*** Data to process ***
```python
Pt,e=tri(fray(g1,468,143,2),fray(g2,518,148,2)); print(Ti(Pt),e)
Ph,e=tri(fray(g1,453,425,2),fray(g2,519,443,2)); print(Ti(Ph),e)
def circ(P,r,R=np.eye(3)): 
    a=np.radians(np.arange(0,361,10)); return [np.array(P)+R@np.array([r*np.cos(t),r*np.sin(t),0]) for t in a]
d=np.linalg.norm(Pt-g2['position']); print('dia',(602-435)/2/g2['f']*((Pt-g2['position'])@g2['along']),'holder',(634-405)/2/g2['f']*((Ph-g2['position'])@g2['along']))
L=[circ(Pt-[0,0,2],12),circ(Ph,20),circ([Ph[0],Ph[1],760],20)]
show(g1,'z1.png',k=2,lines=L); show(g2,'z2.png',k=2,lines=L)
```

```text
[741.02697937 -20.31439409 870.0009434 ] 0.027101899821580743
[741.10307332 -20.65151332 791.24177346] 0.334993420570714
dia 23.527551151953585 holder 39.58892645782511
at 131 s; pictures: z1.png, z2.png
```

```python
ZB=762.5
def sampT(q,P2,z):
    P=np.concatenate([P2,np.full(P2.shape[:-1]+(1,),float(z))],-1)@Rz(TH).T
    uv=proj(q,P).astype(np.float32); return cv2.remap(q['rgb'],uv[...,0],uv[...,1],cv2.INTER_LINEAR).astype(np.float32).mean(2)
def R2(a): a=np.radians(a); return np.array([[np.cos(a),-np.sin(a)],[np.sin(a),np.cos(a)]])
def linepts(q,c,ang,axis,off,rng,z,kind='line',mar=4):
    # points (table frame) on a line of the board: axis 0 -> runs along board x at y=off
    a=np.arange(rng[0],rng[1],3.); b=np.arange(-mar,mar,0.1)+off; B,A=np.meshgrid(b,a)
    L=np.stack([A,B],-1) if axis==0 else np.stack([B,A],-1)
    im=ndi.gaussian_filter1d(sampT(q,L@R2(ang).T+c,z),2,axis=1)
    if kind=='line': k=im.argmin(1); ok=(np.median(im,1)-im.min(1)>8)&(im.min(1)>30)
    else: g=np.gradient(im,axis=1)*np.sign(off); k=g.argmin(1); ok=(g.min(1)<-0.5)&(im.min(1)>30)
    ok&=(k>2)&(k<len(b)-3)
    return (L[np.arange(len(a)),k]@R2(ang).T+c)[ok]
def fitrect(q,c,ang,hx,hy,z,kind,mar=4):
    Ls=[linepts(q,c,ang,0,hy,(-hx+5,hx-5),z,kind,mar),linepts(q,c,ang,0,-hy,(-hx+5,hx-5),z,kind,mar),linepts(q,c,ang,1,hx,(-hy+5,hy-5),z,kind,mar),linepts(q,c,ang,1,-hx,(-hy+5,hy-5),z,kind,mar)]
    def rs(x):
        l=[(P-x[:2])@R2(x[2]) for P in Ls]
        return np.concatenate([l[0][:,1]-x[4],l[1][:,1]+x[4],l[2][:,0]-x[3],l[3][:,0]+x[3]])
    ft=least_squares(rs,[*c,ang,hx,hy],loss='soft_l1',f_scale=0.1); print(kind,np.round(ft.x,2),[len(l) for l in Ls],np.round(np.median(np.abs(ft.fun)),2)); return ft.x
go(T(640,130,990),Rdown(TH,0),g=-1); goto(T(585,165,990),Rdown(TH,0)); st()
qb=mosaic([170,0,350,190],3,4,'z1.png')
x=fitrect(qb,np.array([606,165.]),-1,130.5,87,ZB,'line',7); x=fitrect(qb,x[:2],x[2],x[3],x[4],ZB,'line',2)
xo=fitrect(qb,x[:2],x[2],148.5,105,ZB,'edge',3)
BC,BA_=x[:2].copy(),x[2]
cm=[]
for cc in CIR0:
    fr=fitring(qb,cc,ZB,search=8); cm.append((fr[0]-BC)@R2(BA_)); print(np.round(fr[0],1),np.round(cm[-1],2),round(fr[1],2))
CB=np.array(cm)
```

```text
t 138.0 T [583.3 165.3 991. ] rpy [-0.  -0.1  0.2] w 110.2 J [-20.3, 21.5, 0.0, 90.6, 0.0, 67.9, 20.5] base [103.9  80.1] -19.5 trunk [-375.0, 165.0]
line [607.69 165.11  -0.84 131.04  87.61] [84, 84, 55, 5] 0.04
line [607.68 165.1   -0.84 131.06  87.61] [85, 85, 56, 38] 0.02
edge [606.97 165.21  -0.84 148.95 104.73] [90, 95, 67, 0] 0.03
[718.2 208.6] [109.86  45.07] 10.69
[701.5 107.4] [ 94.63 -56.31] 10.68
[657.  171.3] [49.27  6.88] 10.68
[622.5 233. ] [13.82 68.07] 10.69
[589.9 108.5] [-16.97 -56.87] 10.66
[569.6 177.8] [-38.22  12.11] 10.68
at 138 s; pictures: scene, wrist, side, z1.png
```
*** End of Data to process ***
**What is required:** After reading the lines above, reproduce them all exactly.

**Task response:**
```python
Pt,e=tri(fray(g1,468,143,2),fray(g2,518,148,2)); print(Ti(Pt),e)
Ph,e=tri(fray(g1,453,425,2),fray(g2,519,443,2)); print(Ti(Ph),e)
def circ(P,r,R=np.eye(3)): 
    a=np.radians(np.arange(0,361,10)); return [np.array(P)+R@np.array([r*np.cos(t),r*np.sin(t),0]) for t in a]
d=np.linalg.norm(Pt-g2['position']); print('dia',(602-435)/2/g2['f']*((Pt-g2['position'])@g2['along']),'holder',(634-405)/2/g2['f']*((Ph-g2['position'])@g2['along']))
L=[circ(Pt-[0,0,2],12),circ(Ph,20),circ([Ph[0],Ph[1],760],20)]
show(g1,'z1.png',k=2,lines=L); show(g2,'z2.png',k=2,lines=L)
```

```text
[741.02697937 -20.31439409 870.0009434 ] 0.027101899821580743
[741.10307332 -20.65151332 791.24177346] 0.334993420570714
dia 23.527551151953585 holder 39.58892645782511
at 131 s; pictures: z1.png, z2.png
```

```python
ZB=762.5
def sampT(q,P2,z):
    P=np.concatenate([P2,np.full(P2.shape[:-1]+(1,),float(z))],-1)@Rz(TH).T
    uv=proj(q,P).astype(np.float32); return cv2.remap(q['rgb'],uv[...,0],uv[...,1],cv2.INTER_LINEAR).astype(np.float32).mean(2)
def R2(a): a=np.radians(a); return np.array([[np.cos(a),-np.sin(a)],[np.sin(a),np.cos(a)]])
def linepts(q,c,ang,axis,off,rng,z,kind='line',mar=4):
    # points (table frame) on a line of the board: axis 0 -> runs along board x at y=off
    a=np.arange(rng[0],rng[1],3.); b=np.arange(-mar,mar,0.1)+off; B,A=np.meshgrid(b,a)
    L=np.stack([A,B],-1) if axis==0 else np.stack([B,A],-1)
    im=ndi.gaussian_filter1d(sampT(q,L@R2(ang).T+c,z),2,axis=1)
    if kind=='line': k=im.argmin(1); ok=(np.median(im,1)-im.min(1)>8)&(im.min(1)>30)
    else: g=np.gradient(im,axis=1)*np.sign(off); k=g.argmin(1); ok=(g.min(1)<-0.5)&(im.min(1)>30)
    ok&=(k>2)&(k<len(b)-3)
    return (L[np.arange(len(a)),k]@R2(ang).T+c)[ok]
def fitrect(q,c,ang,hx,hy,z,kind,mar=4):
    Ls=[linepts(q,c,ang,0,hy,(-hx+5,hx-5),z,kind,mar),linepts(q,c,ang,0,-hy,(-hx+5,hx-5),z,kind,mar),linepts(q,c,ang,1,hx,(-hy+5,hy-5),z,kind,mar),linepts(q,c,ang,1,-hx,(-hy+5,hy-5),z,kind,mar)]
    def rs(x):
        l=[(P-x[:2])@R2(x[2]) for P in Ls]
        return np.concatenate([l[0][:,1]-x[4],l[1][:,1]+x[4],l[2][:,0]-x[3],l[3][:,0]+x[3]])
    ft=least_squares(rs,[*c,ang,hx,hy],loss='soft_l1',f_scale=0.1); print(kind,np.round(ft.x,2),[len(l) for l in Ls],np.round(np.median(np.abs(ft.fun)),2)); return ft.x
go(T(640,130,990),Rdown(TH,0),g=-1); goto(T(585,165,990),Rdown(TH,0)); st()
qb=mosaic([170,0,350,190],3,4,'z1.png')
x=fitrect(qb,np.array([606,165.]),-1,130.5,87,ZB,'line',7); x=fitrect(qb,x[:2],x[2],x[3],x[4],ZB,'line',2)
xo=fitrect(qb,x[:2],x[2],148.5,105,ZB,'edge',3)
BC,BA_=x[:2].copy(),x[2]
cm=[]
for cc in CIR0:
    fr=fitring(qb,cc,ZB,search=8); cm.append((fr[0]-BC)@R2(BA_)); print(np.round(fr[0],1),np.round(cm[-1],2),round(fr[1],2))
CB=np.array(cm)
```

```text
t 138.0 T [583.3 165.3 991. ] rpy [-0.  -0.1  0.2] w 110.2 J [-20.3, 21.5, 0.0, 90.6, 0.0, 67.9, 20.5] base [103.9  80.1] -19.5 trunk [-375.0, 165.0]
line [607.69 165.11  -0.84 131.04  87.61] [84, 84, 55, 5] 0.04
line [607.68 165.1   -0.84 131.06  87.61] [85, 85, 56, 38] 0.02
edge [606.97 165.21  -0.84 148.95 104.73] [90, 95, 67, 0] 0.03
[718.2 208.6] [109.86  45.07] 10.69
[701.5 107.4] [ 94.63 -56.31] 10.68
[657.  171.3] [49.27  6.88] 10.68
[622.5 233. ] [13.82 68.07] 10.69
[589.9 108.5] [-16.97 -56.87] 10.66
[569.6 177.8] [-38.22  12.11] 10.68
at 138 s; pictures: scene, wrist, side, z1.png
```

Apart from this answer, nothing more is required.